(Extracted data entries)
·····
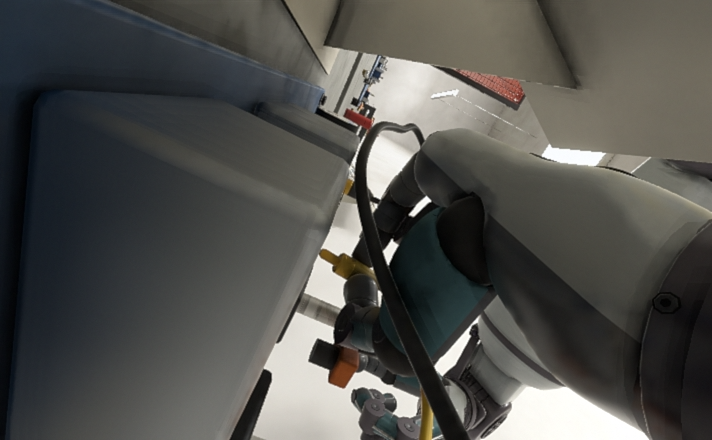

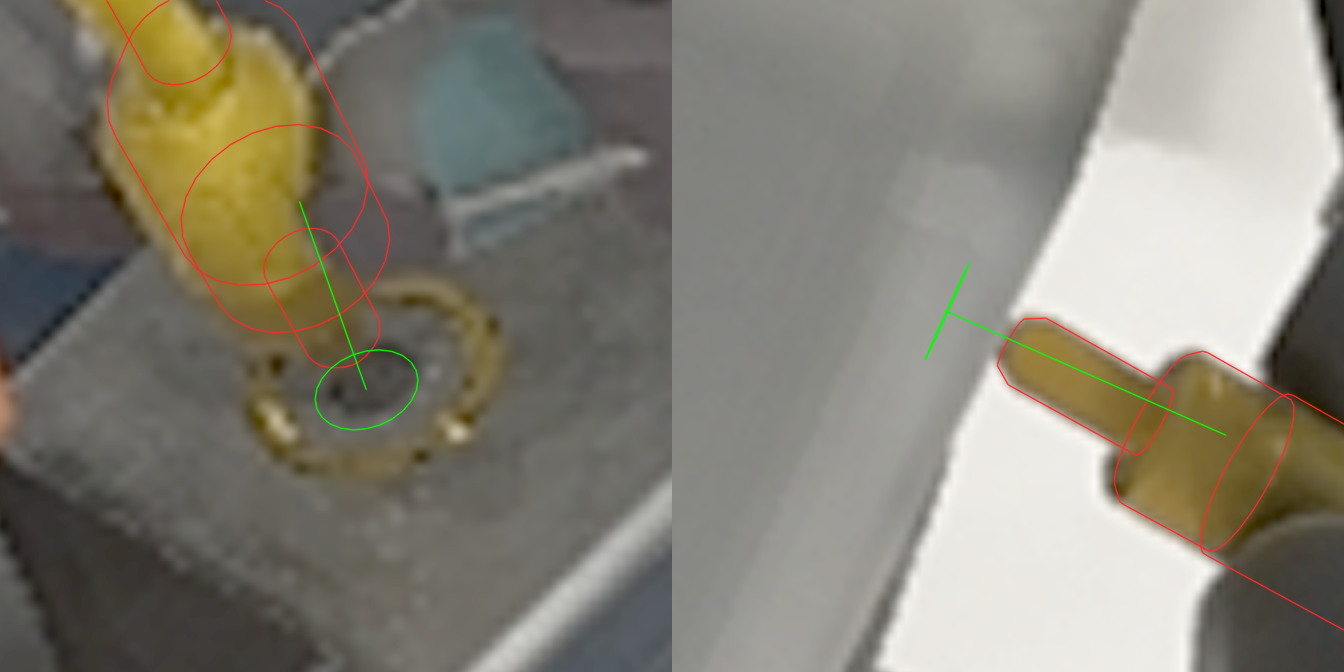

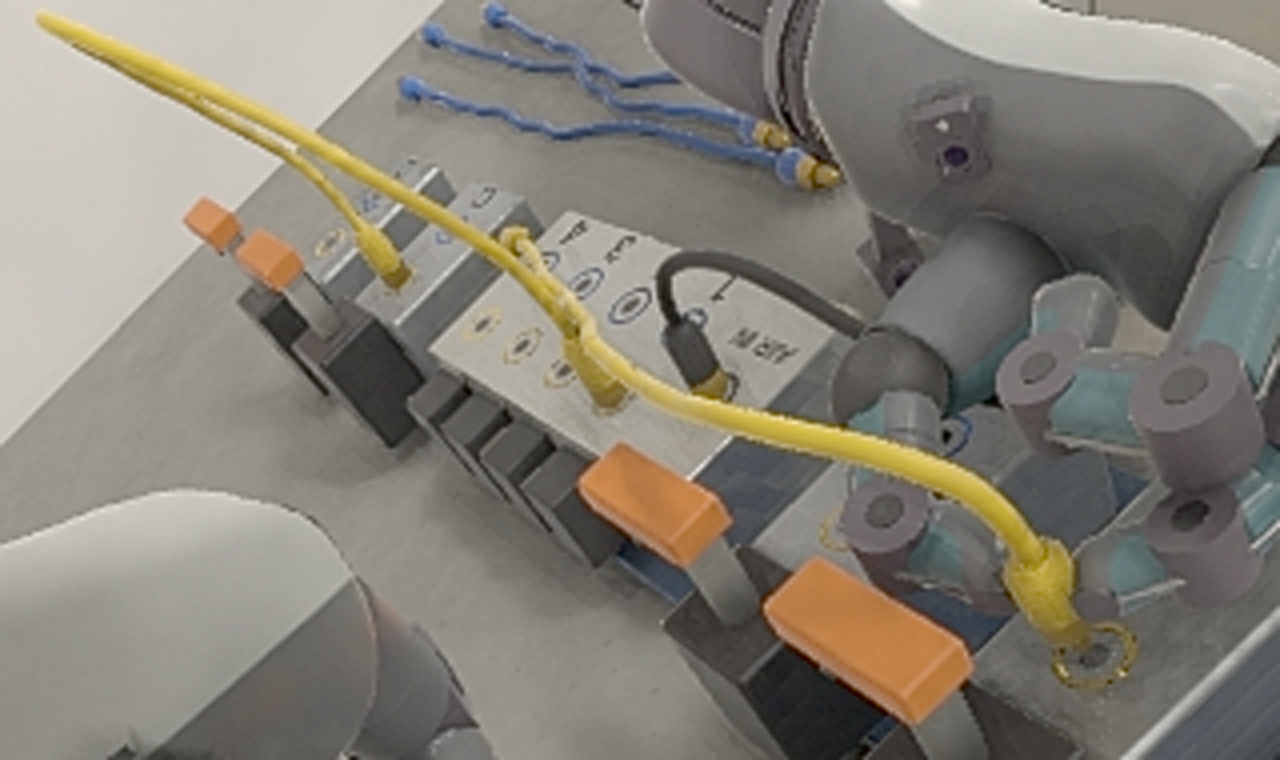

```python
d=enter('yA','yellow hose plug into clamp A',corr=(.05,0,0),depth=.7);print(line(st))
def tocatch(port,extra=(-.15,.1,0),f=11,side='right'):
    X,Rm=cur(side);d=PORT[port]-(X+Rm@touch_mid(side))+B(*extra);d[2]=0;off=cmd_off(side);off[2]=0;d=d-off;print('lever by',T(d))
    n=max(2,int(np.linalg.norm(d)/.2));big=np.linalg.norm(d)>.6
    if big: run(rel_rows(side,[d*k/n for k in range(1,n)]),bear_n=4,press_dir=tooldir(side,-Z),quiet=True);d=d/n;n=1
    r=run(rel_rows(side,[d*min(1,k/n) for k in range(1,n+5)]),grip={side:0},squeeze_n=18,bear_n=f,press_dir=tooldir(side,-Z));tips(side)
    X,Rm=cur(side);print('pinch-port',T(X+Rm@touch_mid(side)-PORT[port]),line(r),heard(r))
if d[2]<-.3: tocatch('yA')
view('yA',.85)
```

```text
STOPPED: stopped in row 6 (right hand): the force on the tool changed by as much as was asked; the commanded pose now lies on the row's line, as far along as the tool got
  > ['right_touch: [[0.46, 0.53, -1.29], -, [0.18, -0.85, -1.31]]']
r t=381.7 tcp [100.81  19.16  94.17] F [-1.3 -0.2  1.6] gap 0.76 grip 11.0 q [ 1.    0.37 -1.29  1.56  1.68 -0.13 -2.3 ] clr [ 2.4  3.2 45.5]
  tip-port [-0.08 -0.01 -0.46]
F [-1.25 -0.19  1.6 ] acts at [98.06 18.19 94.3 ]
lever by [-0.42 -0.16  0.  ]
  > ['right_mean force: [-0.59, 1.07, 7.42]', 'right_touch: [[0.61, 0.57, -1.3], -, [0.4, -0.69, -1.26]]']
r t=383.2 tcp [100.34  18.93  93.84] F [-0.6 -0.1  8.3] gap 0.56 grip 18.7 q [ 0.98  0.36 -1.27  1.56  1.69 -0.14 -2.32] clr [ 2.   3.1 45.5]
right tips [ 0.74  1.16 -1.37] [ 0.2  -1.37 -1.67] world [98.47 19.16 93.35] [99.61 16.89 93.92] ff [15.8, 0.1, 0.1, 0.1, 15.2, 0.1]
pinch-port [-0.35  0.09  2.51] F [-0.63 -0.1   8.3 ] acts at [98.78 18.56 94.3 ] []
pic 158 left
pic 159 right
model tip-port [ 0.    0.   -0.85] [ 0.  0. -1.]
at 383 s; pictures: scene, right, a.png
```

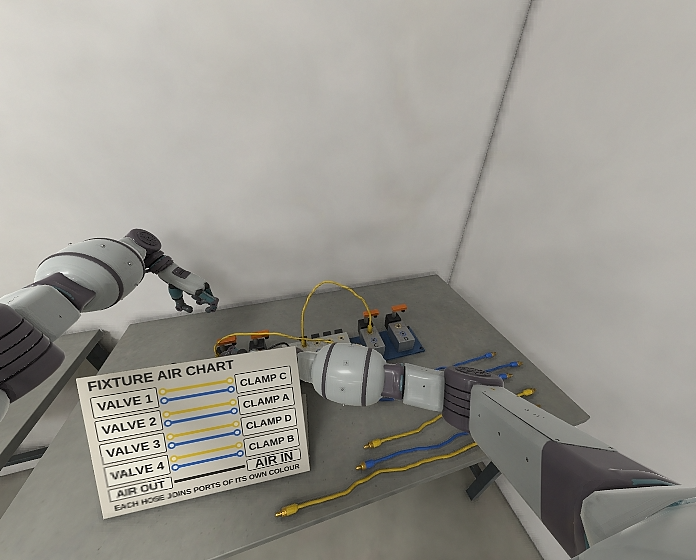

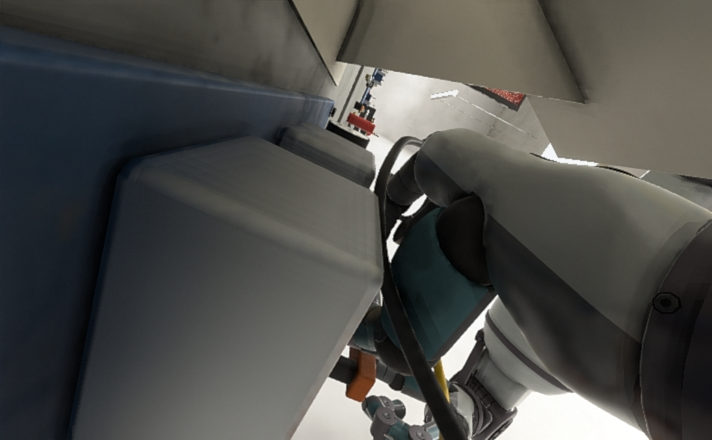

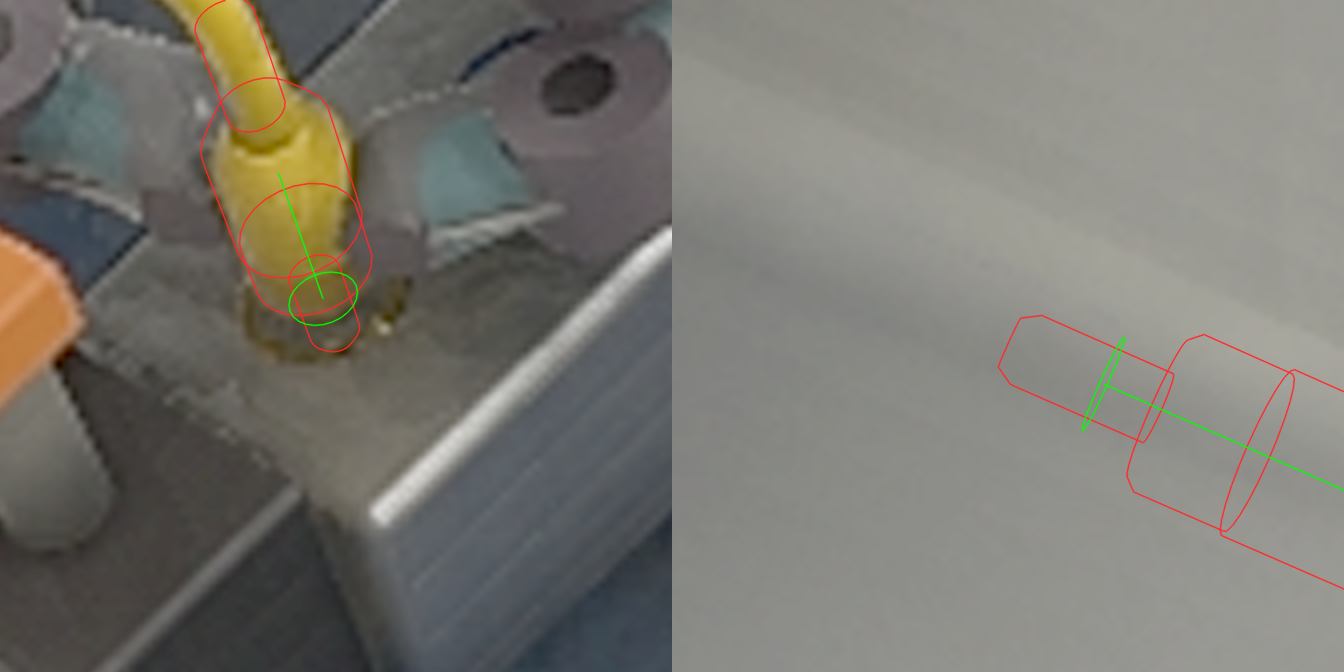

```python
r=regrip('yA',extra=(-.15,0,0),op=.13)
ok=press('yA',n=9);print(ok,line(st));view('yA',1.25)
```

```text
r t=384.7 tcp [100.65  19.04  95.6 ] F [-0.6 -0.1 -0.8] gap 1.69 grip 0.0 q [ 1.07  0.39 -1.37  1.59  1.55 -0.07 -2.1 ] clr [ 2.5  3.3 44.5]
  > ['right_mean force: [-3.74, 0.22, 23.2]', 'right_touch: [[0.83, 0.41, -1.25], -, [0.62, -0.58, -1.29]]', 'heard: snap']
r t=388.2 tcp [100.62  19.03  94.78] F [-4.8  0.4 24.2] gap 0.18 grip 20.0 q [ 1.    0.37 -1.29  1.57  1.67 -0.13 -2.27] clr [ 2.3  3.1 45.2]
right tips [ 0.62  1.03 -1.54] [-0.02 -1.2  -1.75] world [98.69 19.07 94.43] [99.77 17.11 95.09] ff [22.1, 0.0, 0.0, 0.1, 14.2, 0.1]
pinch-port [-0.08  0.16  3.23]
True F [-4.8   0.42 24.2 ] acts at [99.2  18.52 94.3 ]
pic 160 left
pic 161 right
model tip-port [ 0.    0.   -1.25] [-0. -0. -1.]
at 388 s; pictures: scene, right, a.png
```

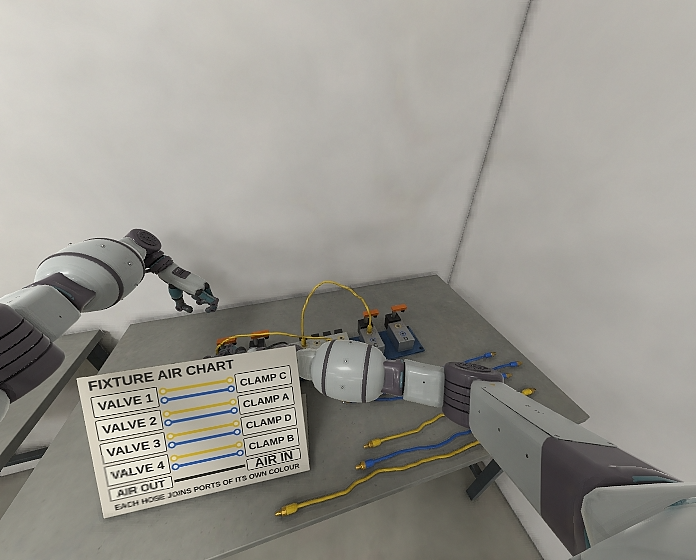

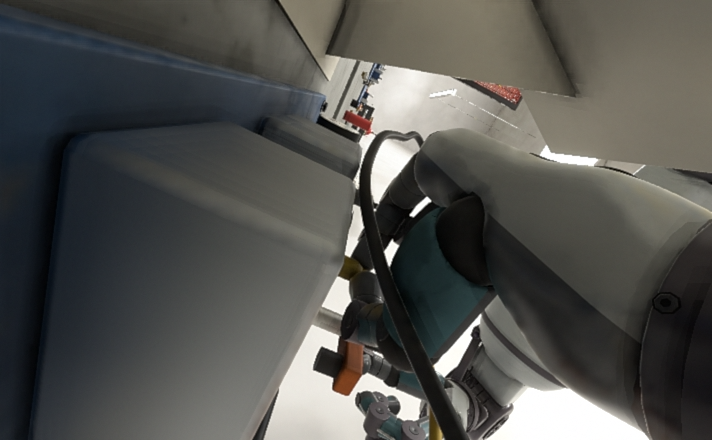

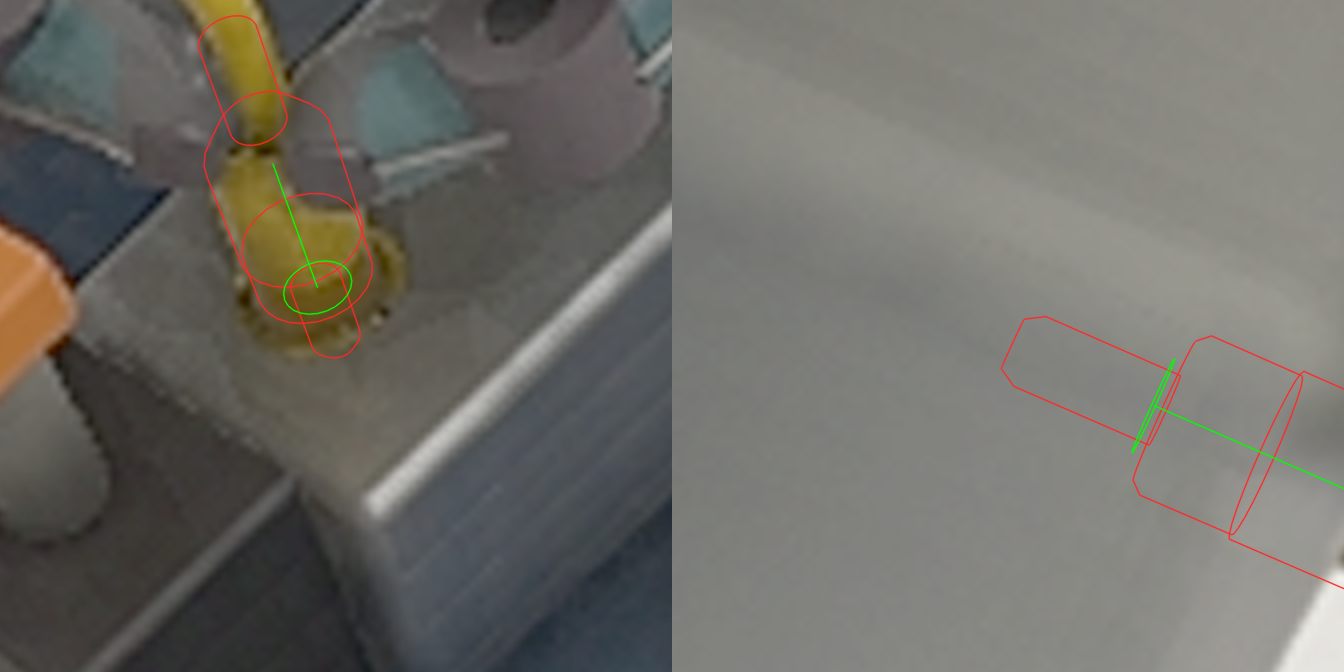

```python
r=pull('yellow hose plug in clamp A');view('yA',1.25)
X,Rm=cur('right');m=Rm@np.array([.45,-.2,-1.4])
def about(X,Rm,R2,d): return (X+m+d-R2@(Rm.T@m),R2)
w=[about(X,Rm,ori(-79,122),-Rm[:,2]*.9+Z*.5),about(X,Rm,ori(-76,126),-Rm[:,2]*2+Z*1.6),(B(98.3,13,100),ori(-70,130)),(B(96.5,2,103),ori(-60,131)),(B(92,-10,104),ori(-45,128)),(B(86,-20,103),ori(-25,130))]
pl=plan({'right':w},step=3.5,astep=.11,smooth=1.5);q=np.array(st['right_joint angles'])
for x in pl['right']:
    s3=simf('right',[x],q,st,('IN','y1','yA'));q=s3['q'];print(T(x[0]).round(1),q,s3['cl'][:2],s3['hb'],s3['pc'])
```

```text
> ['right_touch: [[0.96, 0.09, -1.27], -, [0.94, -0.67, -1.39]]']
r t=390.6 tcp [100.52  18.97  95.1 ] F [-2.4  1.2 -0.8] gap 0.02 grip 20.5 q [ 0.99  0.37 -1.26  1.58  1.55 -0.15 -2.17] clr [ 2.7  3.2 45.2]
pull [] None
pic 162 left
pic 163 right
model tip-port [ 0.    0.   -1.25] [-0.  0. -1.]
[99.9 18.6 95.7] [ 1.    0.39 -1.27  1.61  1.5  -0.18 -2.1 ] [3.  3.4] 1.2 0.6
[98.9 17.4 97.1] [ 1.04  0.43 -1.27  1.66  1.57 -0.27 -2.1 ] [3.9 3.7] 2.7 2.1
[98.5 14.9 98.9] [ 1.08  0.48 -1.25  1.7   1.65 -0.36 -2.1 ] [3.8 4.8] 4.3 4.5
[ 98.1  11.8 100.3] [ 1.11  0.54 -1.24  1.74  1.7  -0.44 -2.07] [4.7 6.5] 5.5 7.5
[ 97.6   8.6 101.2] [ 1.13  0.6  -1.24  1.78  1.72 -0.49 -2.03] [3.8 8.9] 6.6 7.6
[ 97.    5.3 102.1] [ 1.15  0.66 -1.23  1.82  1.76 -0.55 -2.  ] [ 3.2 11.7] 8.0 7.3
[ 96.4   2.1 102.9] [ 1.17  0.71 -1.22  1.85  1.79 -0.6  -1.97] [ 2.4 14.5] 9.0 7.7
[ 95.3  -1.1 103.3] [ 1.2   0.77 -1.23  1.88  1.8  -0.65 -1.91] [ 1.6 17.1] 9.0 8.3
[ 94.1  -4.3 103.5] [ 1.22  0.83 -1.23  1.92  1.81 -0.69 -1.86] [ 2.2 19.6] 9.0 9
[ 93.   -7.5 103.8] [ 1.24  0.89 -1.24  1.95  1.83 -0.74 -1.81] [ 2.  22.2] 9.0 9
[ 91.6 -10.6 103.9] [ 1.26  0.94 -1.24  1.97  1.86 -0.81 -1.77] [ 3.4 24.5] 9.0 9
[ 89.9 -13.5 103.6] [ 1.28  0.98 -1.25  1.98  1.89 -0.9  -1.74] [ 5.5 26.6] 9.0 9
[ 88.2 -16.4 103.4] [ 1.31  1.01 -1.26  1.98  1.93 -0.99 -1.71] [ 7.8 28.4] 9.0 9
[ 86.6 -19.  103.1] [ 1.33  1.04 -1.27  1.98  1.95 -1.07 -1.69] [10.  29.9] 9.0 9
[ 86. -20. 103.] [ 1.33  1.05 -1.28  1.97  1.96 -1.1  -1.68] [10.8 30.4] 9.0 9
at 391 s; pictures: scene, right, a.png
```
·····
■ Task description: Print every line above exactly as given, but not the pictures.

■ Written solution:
```python
d=enter('yA','yellow hose plug into clamp A',corr=(.05,0,0),depth=.7);print(line(st))
def tocatch(port,extra=(-.15,.1,0),f=11,side='right'):
    X,Rm=cur(side);d=PORT[port]-(X+Rm@touch_mid(side))+B(*extra);d[2]=0;off=cmd_off(side);off[2]=0;d=d-off;print('lever by',T(d))
    n=max(2,int(np.linalg.norm(d)/.2));big=np.linalg.norm(d)>.6
    if big: run(rel_rows(side,[d*k/n for k in range(1,n)]),bear_n=4,press_dir=tooldir(side,-Z),quiet=True);d=d/n;n=1
    r=run(rel_rows(side,[d*min(1,k/n) for k in range(1,n+5)]),grip={side:0},squeeze_n=18,bear_n=f,press_dir=tooldir(side,-Z));tips(side)
    X,Rm=cur(side);print('pinch-port',T(X+Rm@touch_mid(side)-PORT[port]),line(r),heard(r))
if d[2]<-.3: tocatch('yA')
view('yA',.85)
```

```text
STOPPED: stopped in row 6 (right hand): the force on the tool changed by as much as was asked; the commanded pose now lies on the row's line, as far along as the tool got
  > ['right_touch: [[0.46, 0.53, -1.29], -, [0.18, -0.85, -1.31]]']
r t=381.7 tcp [100.81  19.16  94.17] F [-1.3 -0.2  1.6] gap 0.76 grip 11.0 q [ 1.    0.37 -1.29  1.56  1.68 -0.13 -2.3 ] clr [ 2.4  3.2 45.5]
  tip-port [-0.08 -0.01 -0.46]
F [-1.25 -0.19  1.6 ] acts at [98.06 18.19 94.3 ]
lever by [-0.42 -0.16  0.  ]
  > ['right_mean force: [-0.59, 1.07, 7.42]', 'right_touch: [[0.61, 0.57, -1.3], -, [0.4, -0.69, -1.26]]']
r t=383.2 tcp [100.34  18.93  93.84] F [-0.6 -0.1  8.3] gap 0.56 grip 18.7 q [ 0.98  0.36 -1.27  1.56  1.69 -0.14 -2.32] clr [ 2.   3.1 45.5]
right tips [ 0.74  1.16 -1.37] [ 0.2  -1.37 -1.67] world [98.47 19.16 93.35] [99.61 16.89 93.92] ff [15.8, 0.1, 0.1, 0.1, 15.2, 0.1]
pinch-port [-0.35  0.09  2.51] F [-0.63 -0.1   8.3 ] acts at [98.78 18.56 94.3 ] []
pic 158 left
pic 159 right
model tip-port [ 0.    0.   -0.85] [ 0.  0. -1.]
at 383 s; pictures: scene, right, a.png
```




```python
r=regrip('yA',extra=(-.15,0,0),op=.13)
ok=press('yA',n=9);print(ok,line(st));view('yA',1.25)
```

```text
r t=384.7 tcp [100.65  19.04  95.6 ] F [-0.6 -0.1 -0.8] gap 1.69 grip 0.0 q [ 1.07  0.39 -1.37  1.59  1.55 -0.07 -2.1 ] clr [ 2.5  3.3 44.5]
  > ['right_mean force: [-3.74, 0.22, 23.2]', 'right_touch: [[0.83, 0.41, -1.25], -, [0.62, -0.58, -1.29]]', 'heard: snap']
r t=388.2 tcp [100.62  19.03  94.78] F [-4.8  0.4 24.2] gap 0.18 grip 20.0 q [ 1.    0.37 -1.29  1.57  1.67 -0.13 -2.27] clr [ 2.3  3.1 45.2]
right tips [ 0.62  1.03 -1.54] [-0.02 -1.2  -1.75] world [98.69 19.07 94.43] [99.77 17.11 95.09] ff [22.1, 0.0, 0.0, 0.1, 14.2, 0.1]
pinch-port [-0.08  0.16  3.23]
True F [-4.8   0.42 24.2 ] acts at [99.2  18.52 94.3 ]
pic 160 left
pic 161 right
model tip-port [ 0.    0.   -1.25] [-0. -0. -1.]
at 388 s; pictures: scene, right, a.png
```




```python
r=pull('yellow hose plug in clamp A');view('yA',1.25)
X,Rm=cur('right');m=Rm@np.array([.45,-.2,-1.4])
def about(X,Rm,R2,d): return (X+m+d-R2@(Rm.T@m),R2)
w=[about(X,Rm,ori(-79,122),-Rm[:,2]*.9+Z*.5),about(X,Rm,ori(-76,126),-Rm[:,2]*2+Z*1.6),(B(98.3,13,100),ori(-70,130)),(B(96.5,2,103),ori(-60,131)),(B(92,-10,104),ori(-45,128)),(B(86,-20,103),ori(-25,130))]
pl=plan({'right':w},step=3.5,astep=.11,smooth=1.5);q=np.array(st['right_joint angles'])
for x in pl['right']:
    s3=simf('right',[x],q,st,('IN','y1','yA'));q=s3['q'];print(T(x[0]).round(1),q,s3['cl'][:2],s3['hb'],s3['pc'])
```

```text
> ['right_touch: [[0.96, 0.09, -1.27], -, [0.94, -0.67, -1.39]]']
r t=390.6 tcp [100.52  18.97  95.1 ] F [-2.4  1.2 -0.8] gap 0.02 grip 20.5 q [ 0.99  0.37 -1.26  1.58  1.55 -0.15 -2.17] clr [ 2.7  3.2 45.2]
pull [] None
pic 162 left
pic 163 right
model tip-port [ 0.    0.   -1.25] [-0.  0. -1.]
[99.9 18.6 95.7] [ 1.    0.39 -1.27  1.61  1.5  -0.18 -2.1 ] [3.  3.4] 1.2 0.6
[98.9 17.4 97.1] [ 1.04  0.43 -1.27  1.66  1.57 -0.27 -2.1 ] [3.9 3.7] 2.7 2.1
[98.5 14.9 98.9] [ 1.08  0.48 -1.25  1.7   1.65 -0.36 -2.1 ] [3.8 4.8] 4.3 4.5
[ 98.1  11.8 100.3] [ 1.11  0.54 -1.24  1.74  1.7  -0.44 -2.07] [4.7 6.5] 5.5 7.5
[ 97.6   8.6 101.2] [ 1.13  0.6  -1.24  1.78  1.72 -0.49 -2.03] [3.8 8.9] 6.6 7.6
[ 97.    5.3 102.1] [ 1.15  0.66 -1.23  1.82  1.76 -0.55 -2.  ] [ 3.2 11.7] 8.0 7.3
[ 96.4   2.1 102.9] [ 1.17  0.71 -1.22  1.85  1.79 -0.6  -1.97] [ 2.4 14.5] 9.0 7.7
[ 95.3  -1.1 103.3] [ 1.2   0.77 -1.23  1.88  1.8  -0.65 -1.91] [ 1.6 17.1] 9.0 8.3
[ 94.1  -4.3 103.5] [ 1.22  0.83 -1.23  1.92  1.81 -0.69 -1.86] [ 2.2 19.6] 9.0 9
[ 93.   -7.5 103.8] [ 1.24  0.89 -1.24  1.95  1.83 -0.74 -1.81] [ 2.  22.2] 9.0 9
[ 91.6 -10.6 103.9] [ 1.26  0.94 -1.24  1.97  1.86 -0.81 -1.77] [ 3.4 24.5] 9.0 9
[ 89.9 -13.5 103.6] [ 1.28  0.98 -1.25  1.98  1.89 -0.9  -1.74] [ 5.5 26.6] 9.0 9
[ 88.2 -16.4 103.4] [ 1.31  1.01 -1.26  1.98  1.93 -0.99 -1.71] [ 7.8 28.4] 9.0 9
[ 86.6 -19.  103.1] [ 1.33  1.04 -1.27  1.98  1.95 -1.07 -1.69] [10.  29.9] 9.0 9
[ 86. -20. 103.] [ 1.33  1.05 -1.28  1.97  1.96 -1.1  -1.68] [10.8 30.4] 9.0 9
at 391 s; pictures: scene, right, a.png
```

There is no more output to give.